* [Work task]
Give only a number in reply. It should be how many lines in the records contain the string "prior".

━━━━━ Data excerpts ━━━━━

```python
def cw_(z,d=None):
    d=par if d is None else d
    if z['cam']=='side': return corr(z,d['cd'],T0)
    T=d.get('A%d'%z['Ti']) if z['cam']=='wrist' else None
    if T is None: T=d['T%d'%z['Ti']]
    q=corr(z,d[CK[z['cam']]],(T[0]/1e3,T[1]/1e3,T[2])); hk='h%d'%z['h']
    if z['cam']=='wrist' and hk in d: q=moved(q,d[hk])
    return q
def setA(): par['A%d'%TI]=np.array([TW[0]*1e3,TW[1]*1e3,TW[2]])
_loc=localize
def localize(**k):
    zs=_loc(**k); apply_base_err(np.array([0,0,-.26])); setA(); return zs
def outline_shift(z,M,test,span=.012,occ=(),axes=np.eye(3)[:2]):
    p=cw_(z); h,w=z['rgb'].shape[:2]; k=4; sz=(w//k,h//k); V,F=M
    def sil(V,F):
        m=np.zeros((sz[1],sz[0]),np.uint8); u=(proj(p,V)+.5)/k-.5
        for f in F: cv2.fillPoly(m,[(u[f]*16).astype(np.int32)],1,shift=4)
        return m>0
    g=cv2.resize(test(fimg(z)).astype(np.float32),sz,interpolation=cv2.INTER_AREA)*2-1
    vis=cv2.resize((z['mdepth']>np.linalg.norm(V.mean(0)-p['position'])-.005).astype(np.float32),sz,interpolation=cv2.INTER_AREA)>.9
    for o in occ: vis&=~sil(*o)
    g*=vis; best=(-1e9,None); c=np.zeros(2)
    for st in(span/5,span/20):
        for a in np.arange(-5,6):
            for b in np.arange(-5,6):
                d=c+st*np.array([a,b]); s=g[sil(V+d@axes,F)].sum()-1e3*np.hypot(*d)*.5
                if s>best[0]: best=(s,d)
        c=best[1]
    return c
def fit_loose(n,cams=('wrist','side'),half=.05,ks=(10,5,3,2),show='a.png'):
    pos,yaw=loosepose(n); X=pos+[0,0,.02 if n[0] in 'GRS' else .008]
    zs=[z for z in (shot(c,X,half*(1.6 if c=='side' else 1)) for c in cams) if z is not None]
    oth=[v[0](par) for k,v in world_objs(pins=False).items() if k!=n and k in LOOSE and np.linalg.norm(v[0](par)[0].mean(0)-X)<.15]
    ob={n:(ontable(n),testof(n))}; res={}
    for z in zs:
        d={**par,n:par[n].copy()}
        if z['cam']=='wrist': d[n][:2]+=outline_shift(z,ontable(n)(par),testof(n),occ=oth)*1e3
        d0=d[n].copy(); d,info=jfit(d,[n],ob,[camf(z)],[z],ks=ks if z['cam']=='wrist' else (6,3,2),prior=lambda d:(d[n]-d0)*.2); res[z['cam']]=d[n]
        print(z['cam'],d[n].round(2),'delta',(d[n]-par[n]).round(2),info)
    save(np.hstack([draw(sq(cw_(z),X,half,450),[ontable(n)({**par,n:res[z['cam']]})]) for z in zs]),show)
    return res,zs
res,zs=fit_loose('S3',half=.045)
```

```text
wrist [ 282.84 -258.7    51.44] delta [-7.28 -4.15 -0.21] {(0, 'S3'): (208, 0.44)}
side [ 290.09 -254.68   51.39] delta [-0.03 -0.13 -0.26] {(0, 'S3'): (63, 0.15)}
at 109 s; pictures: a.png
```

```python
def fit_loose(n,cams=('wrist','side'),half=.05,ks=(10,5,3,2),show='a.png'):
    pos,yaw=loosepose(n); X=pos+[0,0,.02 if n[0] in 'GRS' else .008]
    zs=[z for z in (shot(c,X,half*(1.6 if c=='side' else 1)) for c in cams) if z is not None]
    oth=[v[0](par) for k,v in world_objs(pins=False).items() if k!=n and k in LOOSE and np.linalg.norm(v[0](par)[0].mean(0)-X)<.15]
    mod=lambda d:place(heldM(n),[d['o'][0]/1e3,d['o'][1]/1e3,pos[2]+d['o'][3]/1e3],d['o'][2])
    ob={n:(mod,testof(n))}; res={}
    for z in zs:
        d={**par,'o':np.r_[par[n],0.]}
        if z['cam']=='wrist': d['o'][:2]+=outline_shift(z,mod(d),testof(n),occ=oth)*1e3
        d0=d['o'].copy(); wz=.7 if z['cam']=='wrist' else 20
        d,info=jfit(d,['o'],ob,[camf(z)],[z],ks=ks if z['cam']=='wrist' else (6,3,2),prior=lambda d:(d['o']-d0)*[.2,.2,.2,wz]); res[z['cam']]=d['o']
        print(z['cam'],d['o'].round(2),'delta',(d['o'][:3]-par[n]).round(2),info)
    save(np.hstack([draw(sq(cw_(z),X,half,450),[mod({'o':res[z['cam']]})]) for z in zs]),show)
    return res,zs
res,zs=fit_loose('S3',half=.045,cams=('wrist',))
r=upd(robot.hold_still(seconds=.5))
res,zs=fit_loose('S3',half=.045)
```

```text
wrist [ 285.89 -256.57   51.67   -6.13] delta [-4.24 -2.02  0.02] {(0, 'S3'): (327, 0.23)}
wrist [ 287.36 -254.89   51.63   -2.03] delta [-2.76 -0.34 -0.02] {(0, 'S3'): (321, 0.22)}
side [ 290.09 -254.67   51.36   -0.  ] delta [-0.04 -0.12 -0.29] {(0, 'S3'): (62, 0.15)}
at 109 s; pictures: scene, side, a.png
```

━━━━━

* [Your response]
2